Cliché, a “New Yorkers walking through steam boiling out of a lower Manhattan street grate” shot is presented above. Often, whilst moving around the City, one is confronted with imagery like this. It’s a shot which people far more talented and technically adept than I have taken a thousand thousand times before, and there’s little point to adding another specimen of it to the visual lexicon but there you are. Same thing with seeing a squirrel eating an acorn while perched on a fence or something. You just have to click the shutter.

This time of year, I don’t have much going on anyway, might as well take what the City offers you when it comes along.

– photo by Mitch Waxman

Often has a humble narrator asserted that NYC is embedded with psychic firmament, and that the city itself is somewhat sentient – a “being” possessed of a seething cauldron of emotions and a radiant intellect. I believe the City to be female in gender and temperament – a mother goddess like the Hellenic “Hera.” She likes to mess with you, throwing pedantic and existential obstacles or tests your way, the city does.

“Oh great” usually precedes many of my observations concerning the MTA, or the sudden appearance of any number of City agency or utility employees on my block. “Oh great, Verizon is setting up on my corner at midnight. And, they’ve got a backhoe with them…” is the last one I can recall uttering. Occasionally it will be stated as “Wow, there’s a lot of Cops here all of a sudden.”

– photo by Mitch Waxman

Thing is, the City is eternal.
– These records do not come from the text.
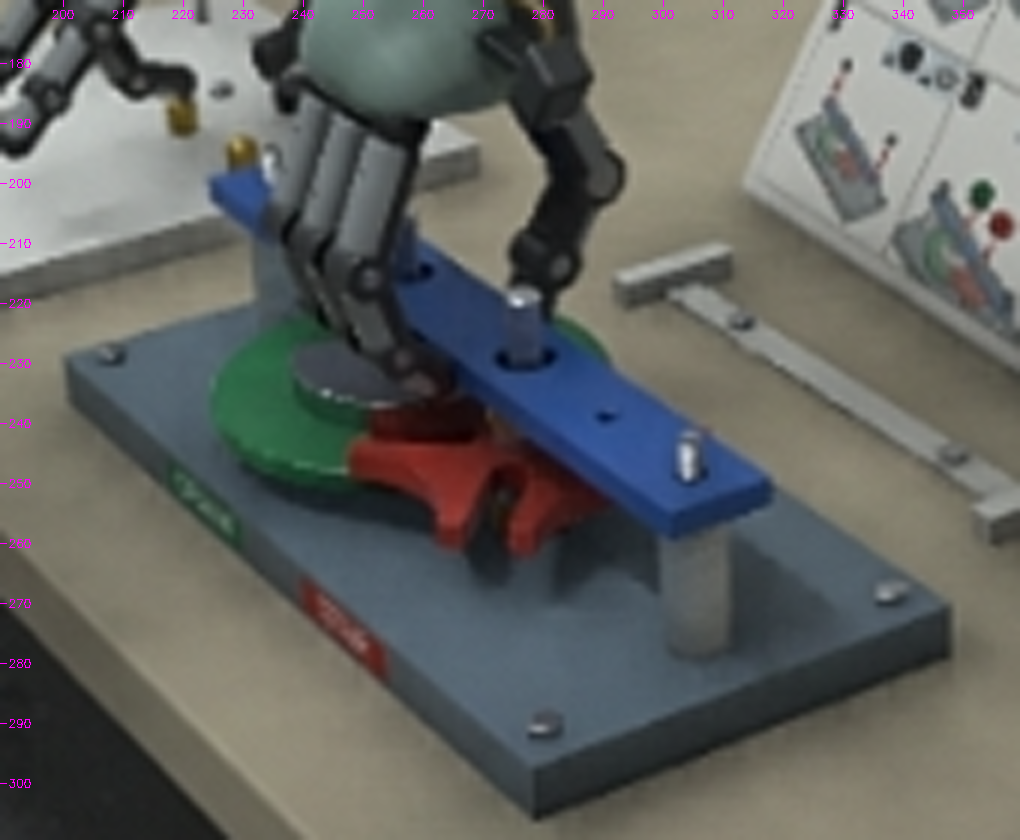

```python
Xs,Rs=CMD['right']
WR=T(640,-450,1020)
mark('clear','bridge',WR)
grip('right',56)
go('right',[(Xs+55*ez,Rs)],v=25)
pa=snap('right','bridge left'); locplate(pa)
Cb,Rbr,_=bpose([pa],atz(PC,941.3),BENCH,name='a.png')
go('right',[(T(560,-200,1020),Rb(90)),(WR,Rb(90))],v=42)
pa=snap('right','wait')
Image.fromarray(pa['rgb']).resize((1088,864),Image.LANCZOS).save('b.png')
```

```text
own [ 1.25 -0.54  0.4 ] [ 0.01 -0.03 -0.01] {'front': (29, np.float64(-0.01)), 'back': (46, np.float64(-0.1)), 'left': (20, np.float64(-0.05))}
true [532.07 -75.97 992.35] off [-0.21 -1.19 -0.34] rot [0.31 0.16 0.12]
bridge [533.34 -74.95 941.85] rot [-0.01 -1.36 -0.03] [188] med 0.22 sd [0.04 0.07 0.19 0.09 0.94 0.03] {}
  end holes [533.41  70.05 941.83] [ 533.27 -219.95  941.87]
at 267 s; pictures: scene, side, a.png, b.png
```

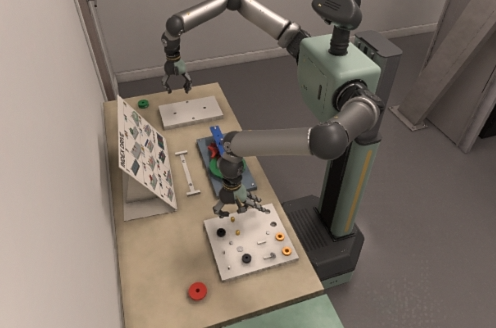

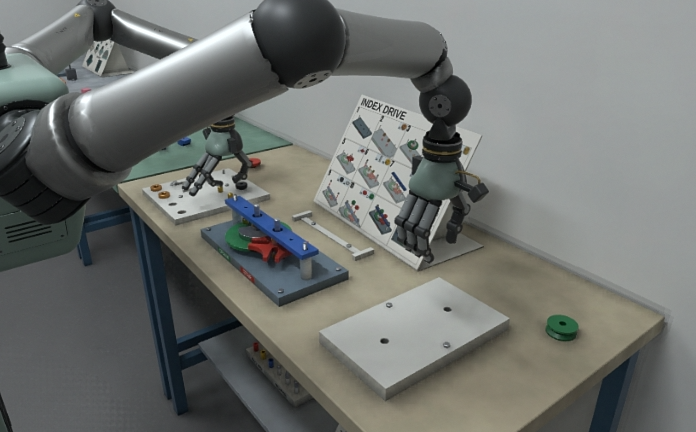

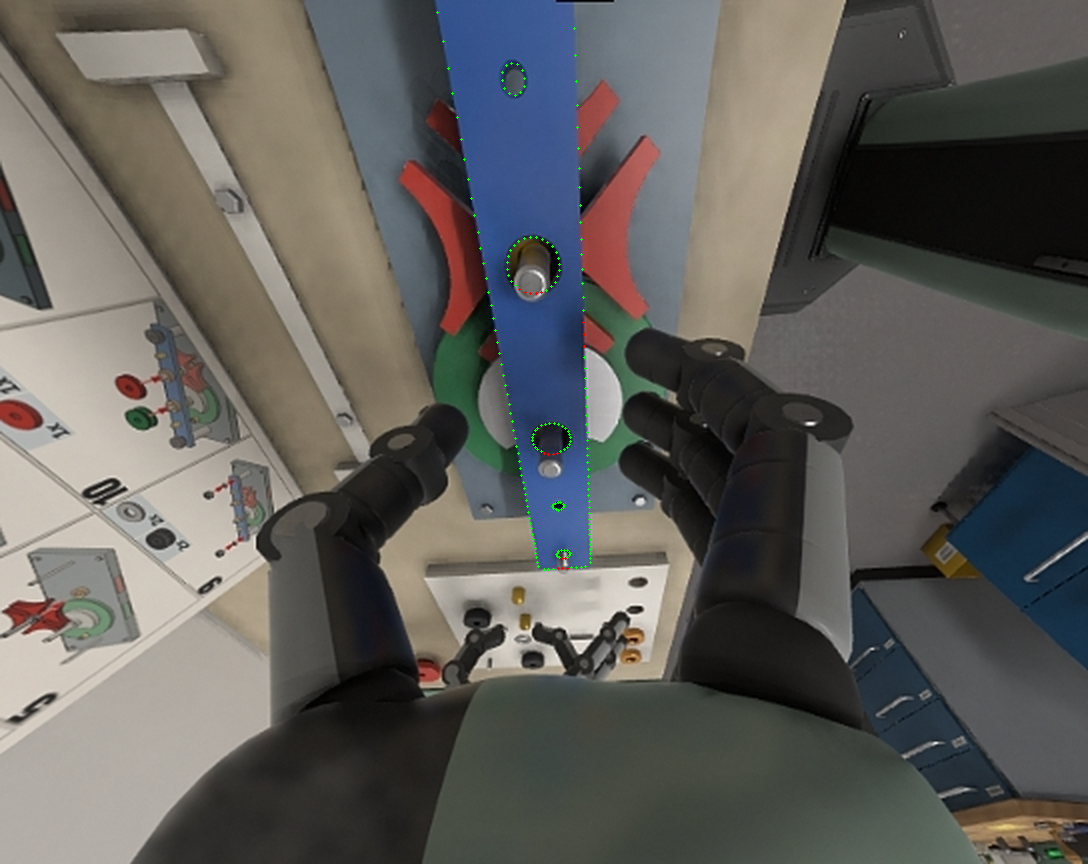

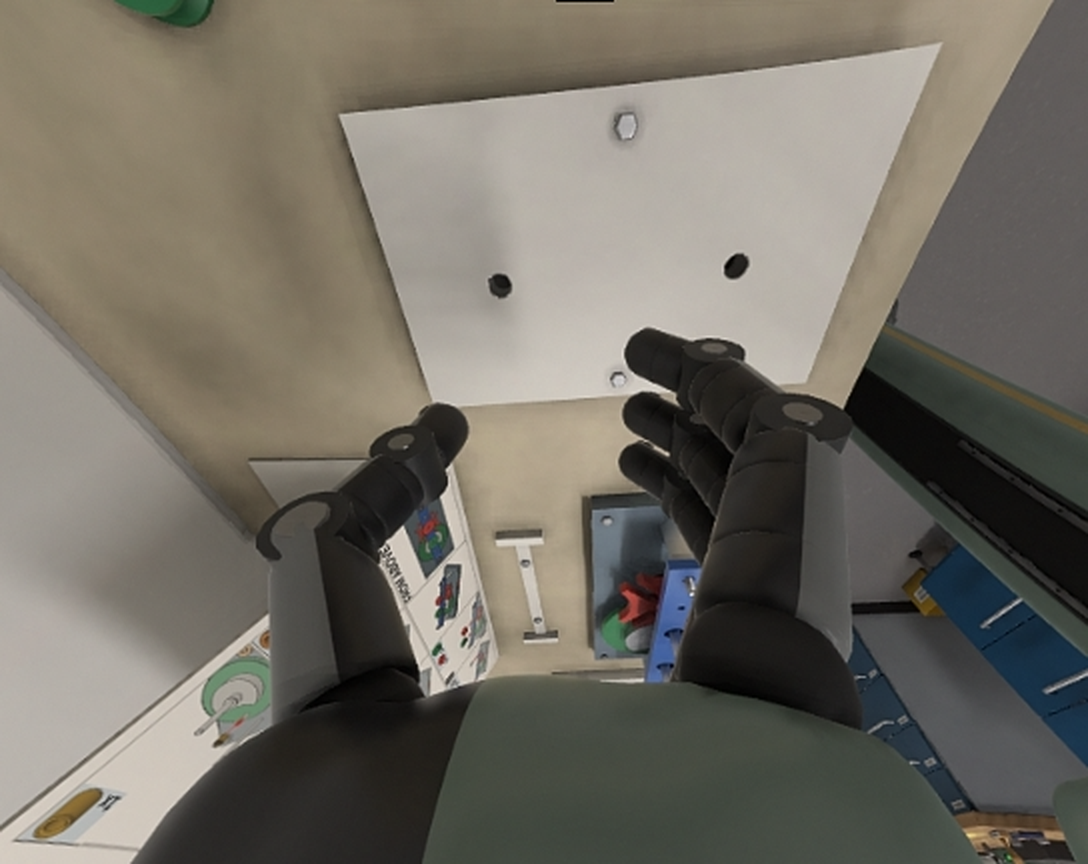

Long after the American experiment has faded away, New York City will still live on in some sort of decedent form. Cities almost always seem to live on in one form or another long after the Empire has fallen; Rome, Memphis, London, Istanbul, Beijing, Persepolis, Tokyo, Damascus… Babylon the great always falls. A certain point of view often comes up in modern conversations which looks back to a period just one century ago in NYC as some sort of heroic age. Giants existed, who built subways and great bridges and highways and tunnels. These giants are long gone, and we marvel at their works, which we lesser beings are barely able to maintain.

What do I know? I’m just some wandering mendicant in a filthy black raincoat, scuttling along the streets of an eternal elder goddess/City which is possessed of a malefic sense of humor, carrying a camera.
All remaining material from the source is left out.